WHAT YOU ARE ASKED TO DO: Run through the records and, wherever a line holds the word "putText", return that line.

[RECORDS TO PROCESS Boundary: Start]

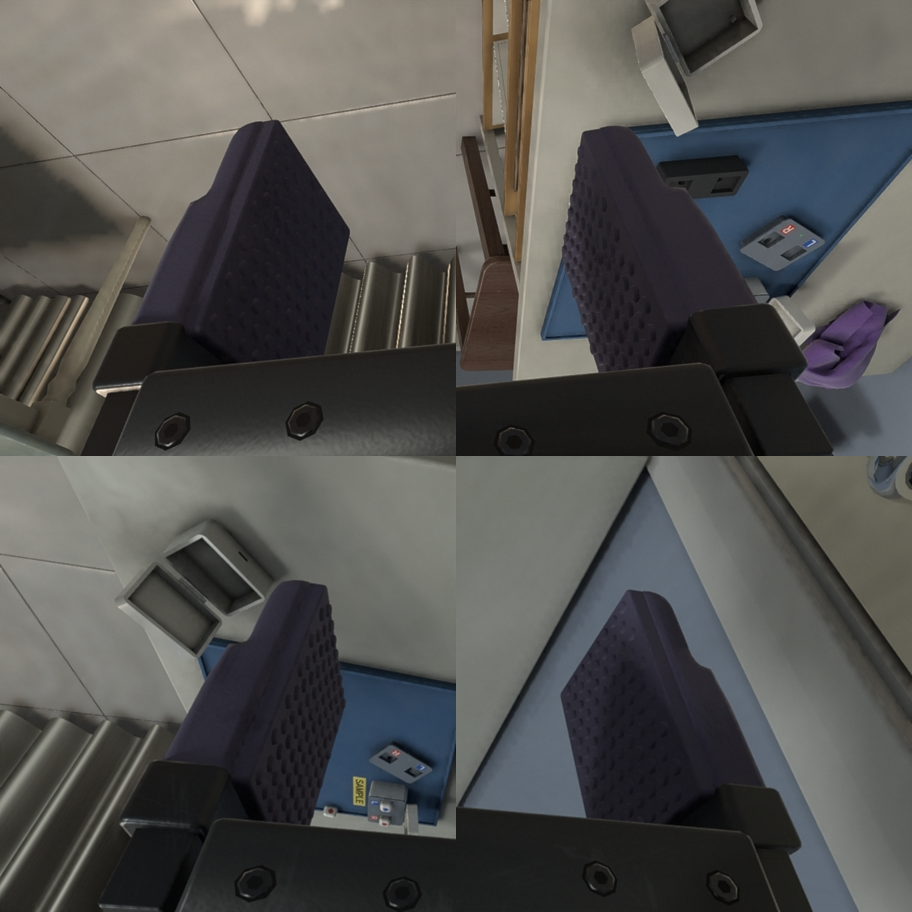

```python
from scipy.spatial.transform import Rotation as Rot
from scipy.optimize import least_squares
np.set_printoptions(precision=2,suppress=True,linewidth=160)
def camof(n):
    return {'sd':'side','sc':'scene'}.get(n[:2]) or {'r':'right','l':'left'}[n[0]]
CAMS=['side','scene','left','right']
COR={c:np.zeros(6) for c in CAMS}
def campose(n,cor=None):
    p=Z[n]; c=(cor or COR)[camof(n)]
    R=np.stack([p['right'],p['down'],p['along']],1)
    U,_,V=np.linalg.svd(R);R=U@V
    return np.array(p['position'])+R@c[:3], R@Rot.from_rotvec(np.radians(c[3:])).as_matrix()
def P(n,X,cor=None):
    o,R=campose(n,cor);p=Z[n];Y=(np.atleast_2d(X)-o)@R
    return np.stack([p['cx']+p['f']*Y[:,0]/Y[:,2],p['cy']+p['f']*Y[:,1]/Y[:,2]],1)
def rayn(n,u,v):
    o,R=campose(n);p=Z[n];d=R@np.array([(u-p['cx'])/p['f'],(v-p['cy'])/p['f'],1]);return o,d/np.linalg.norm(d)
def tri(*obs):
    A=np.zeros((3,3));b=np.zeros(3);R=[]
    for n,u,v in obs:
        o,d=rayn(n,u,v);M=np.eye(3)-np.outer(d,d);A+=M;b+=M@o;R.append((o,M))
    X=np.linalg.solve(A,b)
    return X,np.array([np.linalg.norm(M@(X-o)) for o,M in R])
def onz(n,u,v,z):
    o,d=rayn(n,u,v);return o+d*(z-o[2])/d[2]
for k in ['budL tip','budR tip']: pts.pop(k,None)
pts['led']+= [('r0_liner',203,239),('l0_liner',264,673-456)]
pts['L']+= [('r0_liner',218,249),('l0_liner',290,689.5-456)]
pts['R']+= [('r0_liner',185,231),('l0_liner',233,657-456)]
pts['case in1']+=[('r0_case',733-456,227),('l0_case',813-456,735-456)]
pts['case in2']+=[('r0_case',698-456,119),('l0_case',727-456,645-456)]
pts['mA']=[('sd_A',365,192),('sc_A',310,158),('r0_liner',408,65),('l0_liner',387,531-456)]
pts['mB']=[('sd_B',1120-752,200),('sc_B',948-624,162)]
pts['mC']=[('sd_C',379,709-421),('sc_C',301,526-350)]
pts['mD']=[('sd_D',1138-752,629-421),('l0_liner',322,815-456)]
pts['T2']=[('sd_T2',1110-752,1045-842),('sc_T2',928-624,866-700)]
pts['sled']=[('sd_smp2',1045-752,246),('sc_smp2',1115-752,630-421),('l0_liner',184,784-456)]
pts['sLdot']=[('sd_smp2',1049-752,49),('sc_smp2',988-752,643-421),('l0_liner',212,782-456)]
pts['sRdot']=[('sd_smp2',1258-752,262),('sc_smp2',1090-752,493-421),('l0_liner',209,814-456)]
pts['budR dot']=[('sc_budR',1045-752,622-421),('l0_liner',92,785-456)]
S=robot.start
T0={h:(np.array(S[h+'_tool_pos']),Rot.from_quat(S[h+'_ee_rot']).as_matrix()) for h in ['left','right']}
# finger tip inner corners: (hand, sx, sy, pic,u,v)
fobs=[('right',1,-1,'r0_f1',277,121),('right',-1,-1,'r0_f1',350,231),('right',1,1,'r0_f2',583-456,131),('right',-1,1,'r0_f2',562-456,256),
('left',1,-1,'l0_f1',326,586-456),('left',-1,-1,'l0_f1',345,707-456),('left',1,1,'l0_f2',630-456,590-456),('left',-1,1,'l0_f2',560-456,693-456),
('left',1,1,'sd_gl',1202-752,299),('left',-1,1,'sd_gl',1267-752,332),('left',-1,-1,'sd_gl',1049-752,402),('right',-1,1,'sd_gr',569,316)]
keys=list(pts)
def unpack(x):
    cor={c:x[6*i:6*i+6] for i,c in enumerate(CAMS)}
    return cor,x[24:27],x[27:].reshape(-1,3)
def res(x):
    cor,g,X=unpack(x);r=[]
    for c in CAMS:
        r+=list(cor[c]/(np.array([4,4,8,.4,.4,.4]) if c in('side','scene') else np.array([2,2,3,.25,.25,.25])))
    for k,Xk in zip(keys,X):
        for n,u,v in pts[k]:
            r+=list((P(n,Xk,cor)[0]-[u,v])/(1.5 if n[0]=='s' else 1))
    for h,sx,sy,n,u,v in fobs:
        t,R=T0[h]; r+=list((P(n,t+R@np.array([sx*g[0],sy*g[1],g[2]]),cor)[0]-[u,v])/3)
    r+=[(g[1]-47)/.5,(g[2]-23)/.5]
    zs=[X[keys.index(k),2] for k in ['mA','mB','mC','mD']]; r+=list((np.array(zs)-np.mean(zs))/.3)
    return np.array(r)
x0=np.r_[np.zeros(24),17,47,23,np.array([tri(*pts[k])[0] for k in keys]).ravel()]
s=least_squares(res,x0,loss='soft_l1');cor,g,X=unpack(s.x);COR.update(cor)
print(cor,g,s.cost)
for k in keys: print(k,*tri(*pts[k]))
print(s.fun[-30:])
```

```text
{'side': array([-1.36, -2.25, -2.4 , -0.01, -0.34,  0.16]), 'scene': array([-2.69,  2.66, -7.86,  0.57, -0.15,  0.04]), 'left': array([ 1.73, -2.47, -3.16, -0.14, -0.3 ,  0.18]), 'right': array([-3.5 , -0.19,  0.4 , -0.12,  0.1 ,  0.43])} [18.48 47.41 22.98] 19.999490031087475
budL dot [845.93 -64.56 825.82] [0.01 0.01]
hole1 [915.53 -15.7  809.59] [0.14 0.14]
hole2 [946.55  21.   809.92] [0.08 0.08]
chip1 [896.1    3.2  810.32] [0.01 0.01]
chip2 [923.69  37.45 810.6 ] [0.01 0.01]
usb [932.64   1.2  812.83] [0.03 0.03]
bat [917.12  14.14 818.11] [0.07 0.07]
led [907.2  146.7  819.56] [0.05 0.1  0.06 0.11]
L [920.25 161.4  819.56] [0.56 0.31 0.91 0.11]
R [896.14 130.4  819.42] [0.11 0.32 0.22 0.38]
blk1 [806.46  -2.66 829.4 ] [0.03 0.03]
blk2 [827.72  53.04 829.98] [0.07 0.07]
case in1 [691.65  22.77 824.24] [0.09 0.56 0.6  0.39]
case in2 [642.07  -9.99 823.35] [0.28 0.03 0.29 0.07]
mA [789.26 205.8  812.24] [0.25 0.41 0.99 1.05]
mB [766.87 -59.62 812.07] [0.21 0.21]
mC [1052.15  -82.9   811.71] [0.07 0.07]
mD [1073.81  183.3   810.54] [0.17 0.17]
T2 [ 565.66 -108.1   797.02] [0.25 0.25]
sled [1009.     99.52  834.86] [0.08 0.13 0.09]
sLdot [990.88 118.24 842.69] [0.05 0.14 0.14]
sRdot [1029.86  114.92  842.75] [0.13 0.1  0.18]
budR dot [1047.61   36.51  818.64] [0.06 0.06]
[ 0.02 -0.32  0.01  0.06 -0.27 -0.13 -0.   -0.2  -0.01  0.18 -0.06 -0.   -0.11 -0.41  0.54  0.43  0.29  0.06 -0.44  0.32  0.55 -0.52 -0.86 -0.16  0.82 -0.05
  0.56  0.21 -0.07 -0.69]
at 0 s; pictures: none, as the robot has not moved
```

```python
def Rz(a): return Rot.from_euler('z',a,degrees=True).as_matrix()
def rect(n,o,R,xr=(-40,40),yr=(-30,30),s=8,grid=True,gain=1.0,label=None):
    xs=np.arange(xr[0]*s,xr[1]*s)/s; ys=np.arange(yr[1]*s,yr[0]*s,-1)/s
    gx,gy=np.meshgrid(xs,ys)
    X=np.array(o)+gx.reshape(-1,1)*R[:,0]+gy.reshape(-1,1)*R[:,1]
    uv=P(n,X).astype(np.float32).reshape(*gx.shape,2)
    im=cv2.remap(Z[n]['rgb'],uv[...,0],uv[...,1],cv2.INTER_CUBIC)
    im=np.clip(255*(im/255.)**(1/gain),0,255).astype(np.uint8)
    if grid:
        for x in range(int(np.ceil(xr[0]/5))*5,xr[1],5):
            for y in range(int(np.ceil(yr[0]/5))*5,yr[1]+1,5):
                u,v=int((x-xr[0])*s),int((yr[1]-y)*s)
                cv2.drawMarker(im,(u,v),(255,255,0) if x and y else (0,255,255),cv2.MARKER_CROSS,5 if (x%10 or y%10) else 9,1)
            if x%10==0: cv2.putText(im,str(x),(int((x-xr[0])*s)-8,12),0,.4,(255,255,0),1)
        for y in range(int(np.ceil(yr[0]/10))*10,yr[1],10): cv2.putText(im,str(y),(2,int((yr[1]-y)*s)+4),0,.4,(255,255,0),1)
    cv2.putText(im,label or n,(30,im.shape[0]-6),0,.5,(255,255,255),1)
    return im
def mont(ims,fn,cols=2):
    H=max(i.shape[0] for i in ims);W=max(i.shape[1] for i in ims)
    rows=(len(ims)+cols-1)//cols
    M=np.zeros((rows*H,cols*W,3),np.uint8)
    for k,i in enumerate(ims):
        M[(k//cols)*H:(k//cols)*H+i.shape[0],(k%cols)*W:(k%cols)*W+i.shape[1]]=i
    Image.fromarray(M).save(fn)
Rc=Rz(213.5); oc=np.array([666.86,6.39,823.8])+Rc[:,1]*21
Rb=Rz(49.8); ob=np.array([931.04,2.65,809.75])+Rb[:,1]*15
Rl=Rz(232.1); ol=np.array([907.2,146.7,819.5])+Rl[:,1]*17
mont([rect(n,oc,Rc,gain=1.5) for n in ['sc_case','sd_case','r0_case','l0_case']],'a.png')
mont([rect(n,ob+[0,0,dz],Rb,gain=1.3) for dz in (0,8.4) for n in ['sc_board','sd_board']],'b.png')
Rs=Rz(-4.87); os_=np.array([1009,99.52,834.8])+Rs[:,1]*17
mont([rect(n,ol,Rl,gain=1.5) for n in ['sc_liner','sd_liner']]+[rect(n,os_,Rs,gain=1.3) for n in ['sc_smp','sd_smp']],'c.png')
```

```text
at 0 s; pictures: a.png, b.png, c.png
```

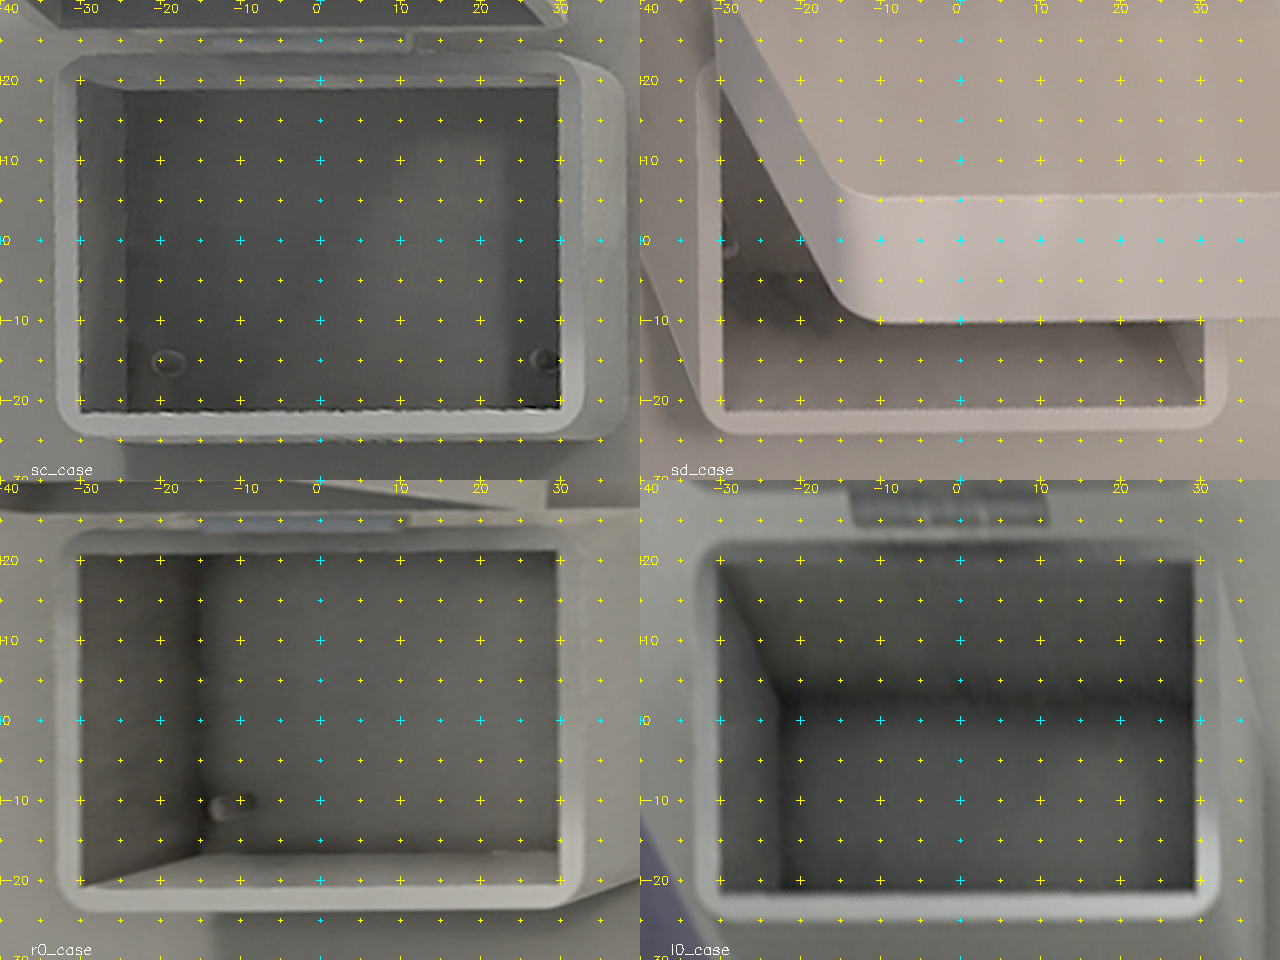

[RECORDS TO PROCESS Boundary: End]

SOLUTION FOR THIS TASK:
            if x%10==0: cv2.putText(im,str(x),(int((x-xr[0])*s)-8,12),0,.4,(255,255,0),1)
        for y in range(int(np.ceil(yr[0]/10))*10,yr[1],10): cv2.putText(im,str(y),(2,int((yr[1]-y)*s)+4),0,.4,(255,255,0),1)
    cv2.putText(im,label or n,(30,im.shape[0]-6),0,.5,(255,255,255),1)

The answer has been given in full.